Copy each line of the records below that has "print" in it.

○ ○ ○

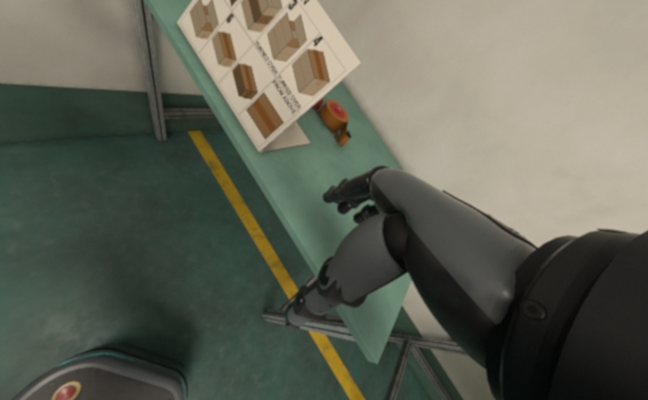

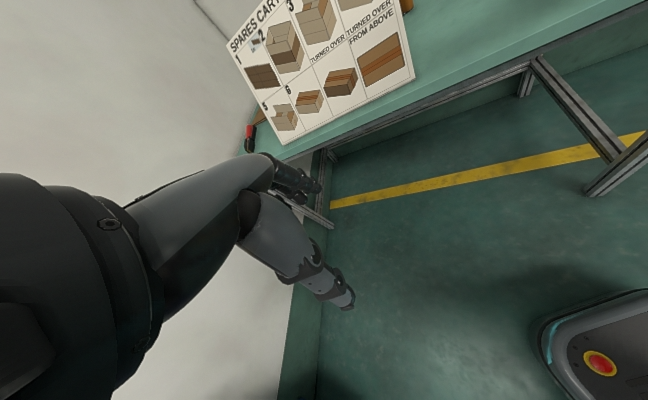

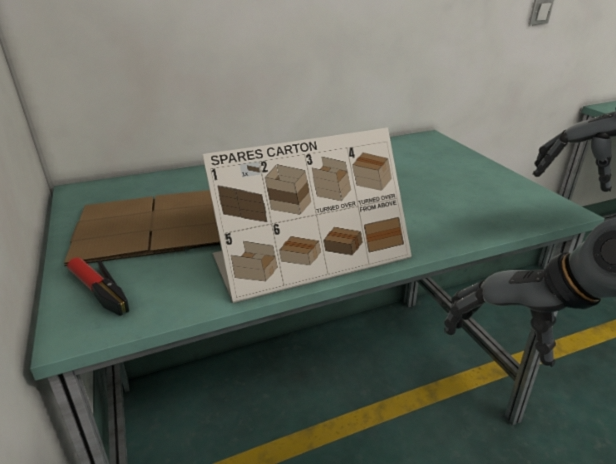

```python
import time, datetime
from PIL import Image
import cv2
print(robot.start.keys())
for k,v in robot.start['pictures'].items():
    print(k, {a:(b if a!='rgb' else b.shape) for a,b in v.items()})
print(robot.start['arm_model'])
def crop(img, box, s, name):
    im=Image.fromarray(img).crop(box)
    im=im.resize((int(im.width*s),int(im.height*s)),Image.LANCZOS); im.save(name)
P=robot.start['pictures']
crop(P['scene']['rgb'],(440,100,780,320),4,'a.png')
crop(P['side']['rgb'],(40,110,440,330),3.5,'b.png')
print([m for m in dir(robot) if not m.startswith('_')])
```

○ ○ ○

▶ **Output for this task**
print(robot.start.keys())
    print(k, {a:(b if a!='rgb' else b.shape) for a,b in v.items()})
print(robot.start['arm_model'])
print([m for m in dir(robot) if not m.startswith('_')])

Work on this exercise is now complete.